Hawaii Medical Service Association
- Established: 1938
- Type: Non-Profit
- Location: Honolulu, Hawaii, USA;
- Region served: Hawaii
- Services: Health Insurance, Telehealth
- Membership: 741,000 (2020)
- President and CEO: Mark M. Mugiishi
- Affiliations: Blue Cross Blue Shield
- Employees: 1,600 (2021)
- Website: https://hmsa.com/

= Hawaii Medical Service Association =

Nonprofit health insurer in Hawaii, U.S.

Hawaii Medical Service Association (HMSA) is a nonprofit health insurer in the state of Hawaii. HMSA was founded in 1938, is an independent licensee of the Blue Cross Blue Shield Association, and is the largest insurer in the state of Hawaii serving more than 700,000 people.

==Hawaii Medical Service Association (HMSA)==

The Hawaii Medical Service Association (HMSA) is a member of the Blue Cross Blue Shield Association, an association of independent medical insurance providers. A nonprofit, mutual benefit association founded in 1938, HMSA covers more than half of the state’s population. HMSA’s headquarters are located at the HMSA Center, 818 Keeaumoku Street, in Honolulu. .

===History===
In 1935, a group of Hawaii social workers started a nonprofit association governed by a community board of directors. In June 1938, HMSA established its headquarters in Honolulu with 671 members. In 1946, HMSA joined the Blue Shield Association. During the 1950s, HMSA introduced a Major Medical Plan to help protect against the cost of catastrophic illness.
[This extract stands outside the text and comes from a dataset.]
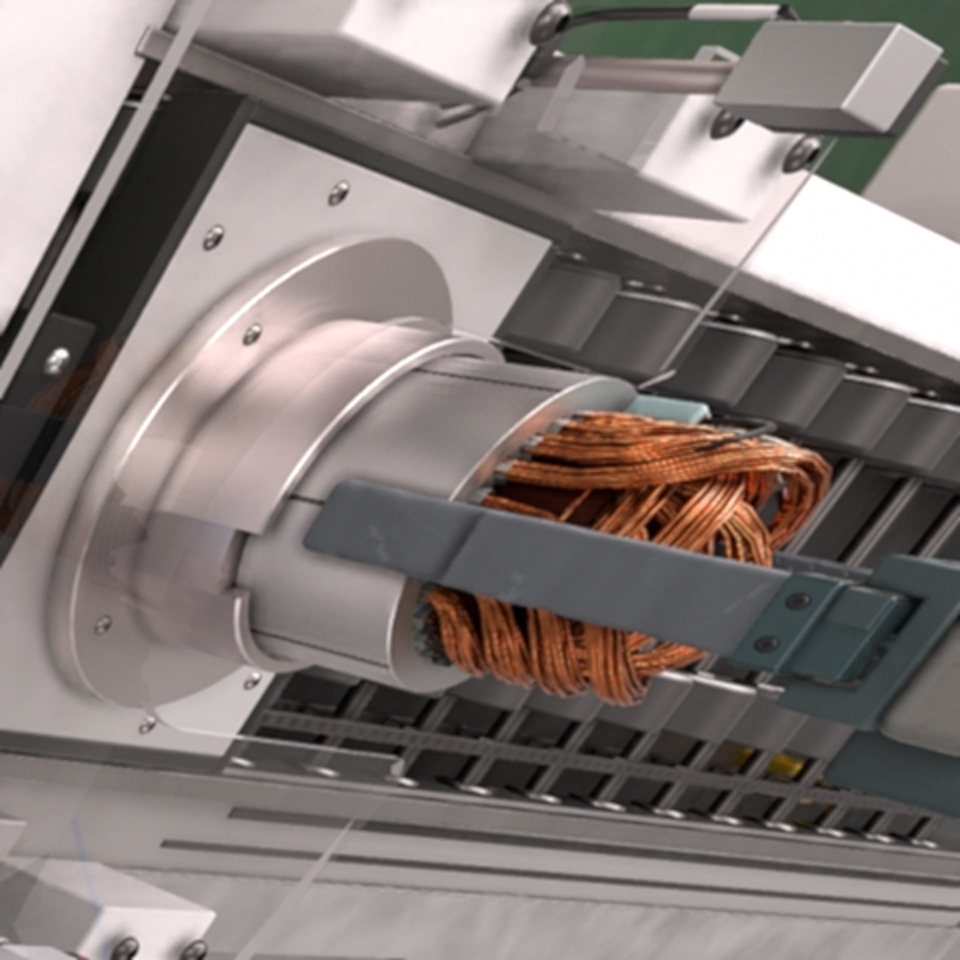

In the 1960s, HMSA developed health plans for senior citizens, college students, and the unemployed. Drug, dental and vision plans, and preventive benefits, were introduced. In 1972, HMSA introduced the Community Health Program, its first Health maintenance organization (HMO). The Hawaii Prepaid Health Care Act of 1974 required nearly all employers to provide health insurance to full-time employees. In 1980, Health Plan Hawaii was certified as a federally qualified HMO.

In 1990, HMSA joined the Blue Cross Association and became the Blue Cross and Blue Shield Association plan of Hawaii. In 1994, HMSA began contracting with Hawaii QUEST, a state program with medical, dental and behavioral health benefits for Medicaid or State Health Insurance Program recipients. In 1999, the National Committee for Quality Assurance (NCQA) awarded Health Plan Hawaii with the highest HMO accreditation possible.

===Litigation===

In the 2000s, HMSA endured a round of provider led litigation, including the latest charges of anti-competitive practices, filed in U.S. District Court in April 2013. This litigation is still ongoing.

===Plans and programs===

HMSA offers a variety of health plans, including Preferred Provider Organization (PPO) plans and Health Maintenance Organization (HMO) plans.
HMSA offers plans through employers and individual plans for those not eligible through employer groups.
Some health plans may include supplemental benefit coverage for prescription drugs and dental, vision, and complementary care (acupuncture, chiropractic care and massage therapy).

HMSA’s health and wellness programs help members stay healthy and avoid costly chronic diseases.

===HMSA365===
HMSA365 is a program for HMSA members to receive discounts on selected health and wellness services in Hawaii. Launched in 2009, HMSA365 was created in conjunction with the national Blue365, a health and wellness discount program of the Blue Cross and Blue Shield Association. The name was chosen because health plan members can receive the discounts 365 days of the year to help them stay healthy and fit.
Members show their HMSA card to participating businesses to receive the discounts.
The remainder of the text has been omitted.